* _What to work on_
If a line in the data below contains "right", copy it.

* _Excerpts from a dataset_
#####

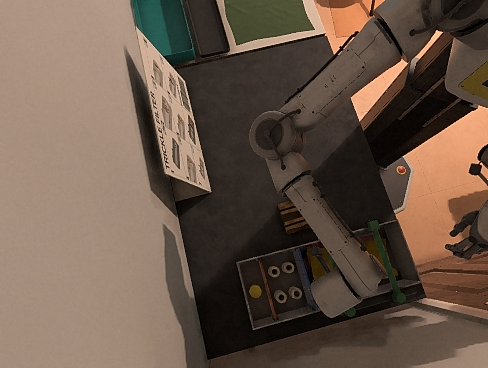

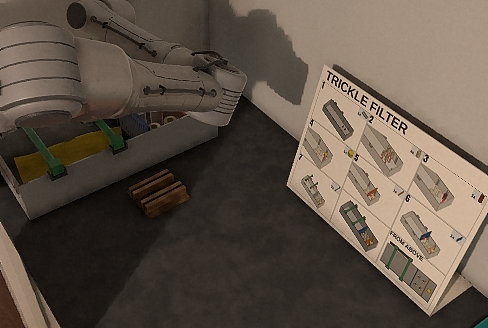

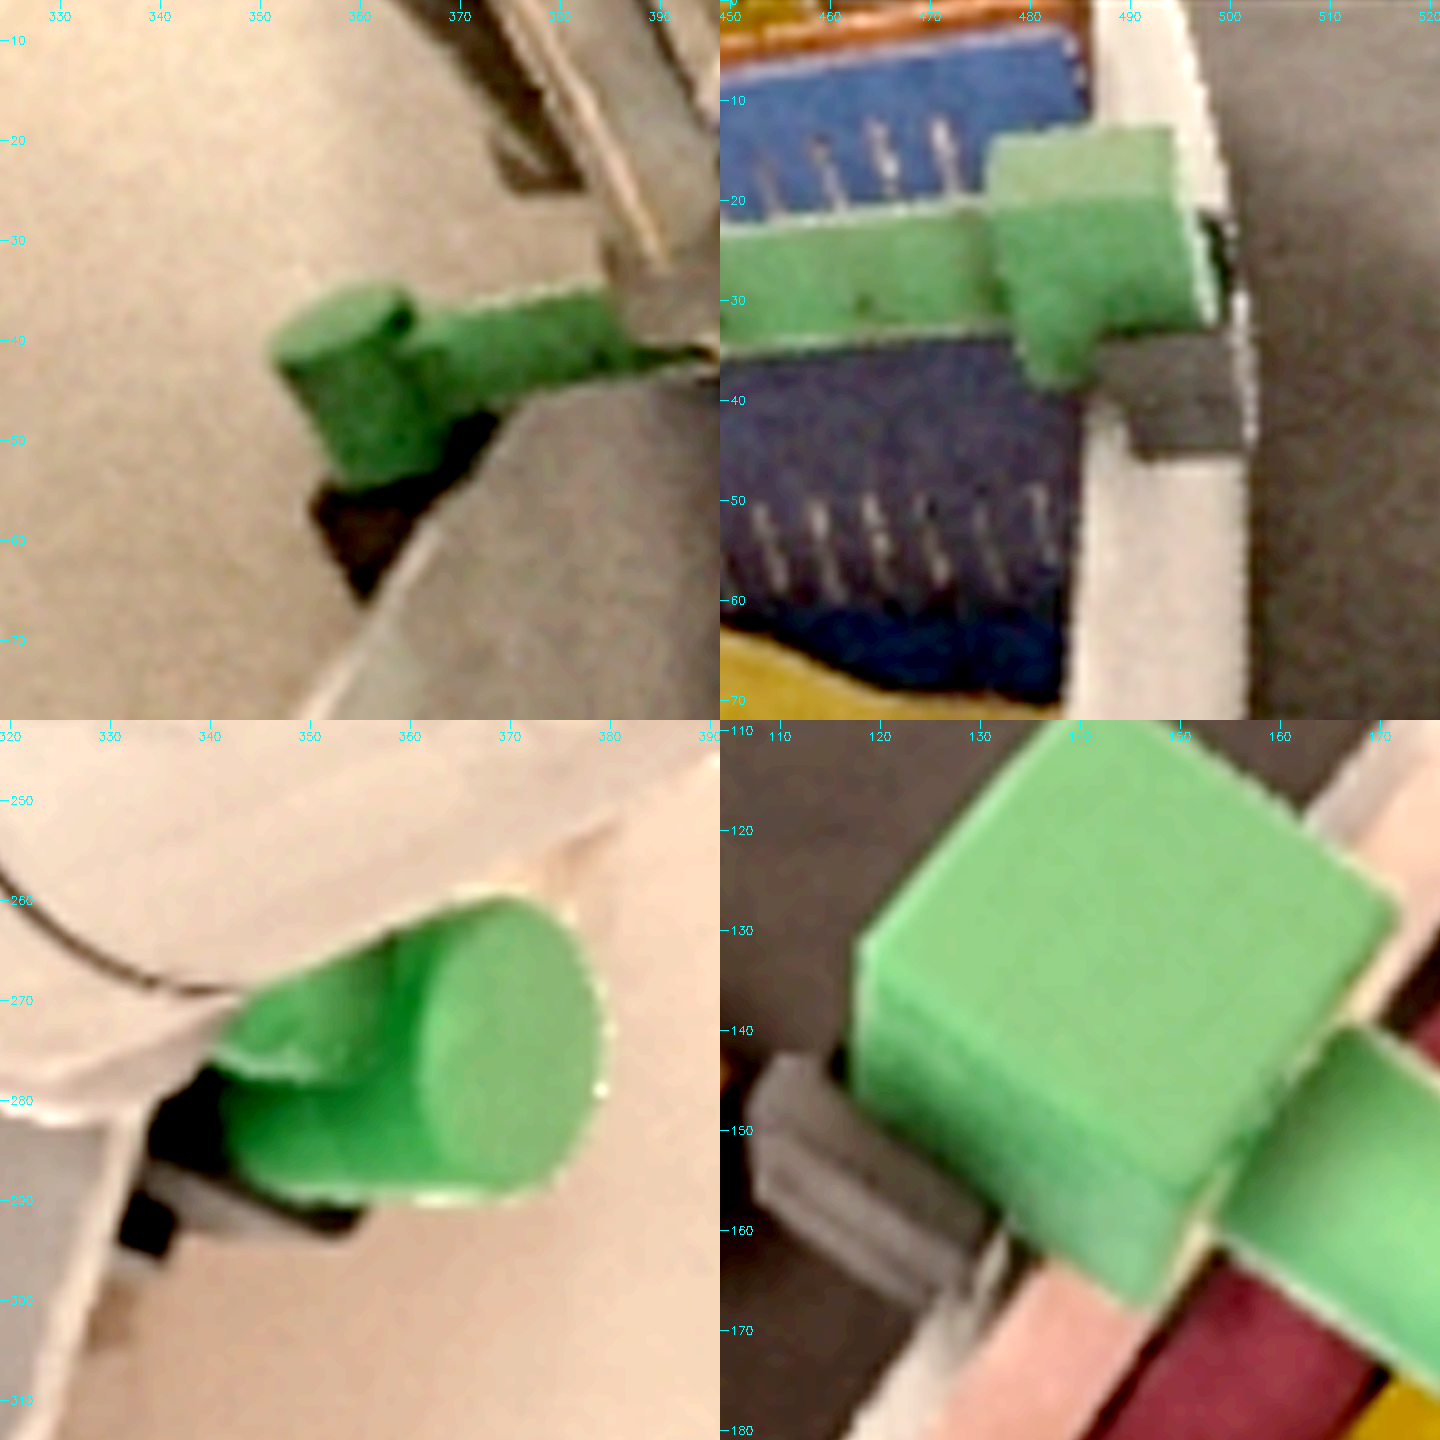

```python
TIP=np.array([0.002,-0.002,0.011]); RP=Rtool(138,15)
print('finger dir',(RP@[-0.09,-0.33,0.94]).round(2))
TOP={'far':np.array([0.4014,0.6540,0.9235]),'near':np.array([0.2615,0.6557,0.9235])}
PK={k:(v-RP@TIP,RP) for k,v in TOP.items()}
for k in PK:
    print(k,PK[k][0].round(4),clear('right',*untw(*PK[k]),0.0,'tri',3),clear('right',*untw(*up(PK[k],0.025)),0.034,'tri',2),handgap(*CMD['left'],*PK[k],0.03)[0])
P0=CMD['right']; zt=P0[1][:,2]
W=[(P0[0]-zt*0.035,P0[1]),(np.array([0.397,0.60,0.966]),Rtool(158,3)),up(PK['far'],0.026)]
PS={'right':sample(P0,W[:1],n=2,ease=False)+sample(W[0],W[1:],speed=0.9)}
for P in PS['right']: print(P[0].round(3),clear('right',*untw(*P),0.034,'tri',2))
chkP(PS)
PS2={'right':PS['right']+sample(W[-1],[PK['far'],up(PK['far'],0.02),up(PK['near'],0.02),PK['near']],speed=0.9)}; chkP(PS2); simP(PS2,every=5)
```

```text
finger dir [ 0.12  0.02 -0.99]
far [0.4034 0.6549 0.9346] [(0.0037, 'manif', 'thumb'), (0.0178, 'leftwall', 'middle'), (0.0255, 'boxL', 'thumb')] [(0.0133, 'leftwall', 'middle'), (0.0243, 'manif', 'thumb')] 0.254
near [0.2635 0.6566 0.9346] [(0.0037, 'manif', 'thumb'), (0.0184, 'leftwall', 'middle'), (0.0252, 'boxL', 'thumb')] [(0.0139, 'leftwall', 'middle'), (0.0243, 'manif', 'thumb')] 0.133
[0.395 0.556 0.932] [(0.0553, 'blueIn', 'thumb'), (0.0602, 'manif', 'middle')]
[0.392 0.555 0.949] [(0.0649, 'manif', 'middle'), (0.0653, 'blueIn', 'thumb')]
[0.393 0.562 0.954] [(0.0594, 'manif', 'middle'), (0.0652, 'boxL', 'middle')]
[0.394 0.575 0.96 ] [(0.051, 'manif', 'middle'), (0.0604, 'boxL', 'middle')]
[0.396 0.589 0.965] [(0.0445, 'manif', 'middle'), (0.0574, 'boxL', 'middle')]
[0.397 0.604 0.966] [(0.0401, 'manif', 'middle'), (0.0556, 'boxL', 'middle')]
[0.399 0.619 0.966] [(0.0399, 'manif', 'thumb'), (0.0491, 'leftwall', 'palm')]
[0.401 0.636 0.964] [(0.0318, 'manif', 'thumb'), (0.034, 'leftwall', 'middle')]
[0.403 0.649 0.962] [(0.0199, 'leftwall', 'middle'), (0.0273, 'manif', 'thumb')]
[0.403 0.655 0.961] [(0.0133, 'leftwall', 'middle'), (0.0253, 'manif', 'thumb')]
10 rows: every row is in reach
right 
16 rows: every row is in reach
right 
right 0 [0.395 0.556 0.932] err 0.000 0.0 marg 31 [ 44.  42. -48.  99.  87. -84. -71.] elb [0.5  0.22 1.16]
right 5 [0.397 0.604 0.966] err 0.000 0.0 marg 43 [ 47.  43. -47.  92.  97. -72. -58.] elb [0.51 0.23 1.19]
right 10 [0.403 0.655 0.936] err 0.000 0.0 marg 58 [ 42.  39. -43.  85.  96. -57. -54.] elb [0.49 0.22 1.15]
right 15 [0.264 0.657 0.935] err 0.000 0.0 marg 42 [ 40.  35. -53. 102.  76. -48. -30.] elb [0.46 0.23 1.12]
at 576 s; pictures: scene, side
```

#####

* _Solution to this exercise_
    print(k,PK[k][0].round(4),clear('right',*untw(*PK[k]),0.0,'tri',3),clear('right',*untw(*up(PK[k],0.025)),0.034,'tri',2),handgap(*CMD['left'],*PK[k],0.03)[0])
P0=CMD['right']; zt=P0[1][:,2]
PS={'right':sample(P0,W[:1],n=2,ease=False)+sample(W[0],W[1:],speed=0.9)}
for P in PS['right']: print(P[0].round(3),clear('right',*untw(*P),0.034,'tri',2))
PS2={'right':PS['right']+sample(W[-1],[PK['far'],up(PK['far'],0.02),up(PK['near'],0.02),PK['near']],speed=0.9)}; chkP(PS2); simP(PS2,every=5)
right 
right 
right 0 [0.395 0.556 0.932] err 0.000 0.0 marg 31 [ 44.  42. -48.  99.  87. -84. -71.] elb [0.5  0.22 1.16]
right 5 [0.397 0.604 0.966] err 0.000 0.0 marg 43 [ 47.  43. -47.  92.  97. -72. -58.] elb [0.51 0.23 1.19]
right 10 [0.403 0.655 0.936] err 0.000 0.0 marg 58 [ 42.  39. -43.  85.  96. -57. -54.] elb [0.49 0.22 1.15]
right 15 [0.264 0.657 0.935] err 0.000 0.0 marg 42 [ 40.  35. -53. 102.  76. -48. -30.] elb [0.46 0.23 1.12]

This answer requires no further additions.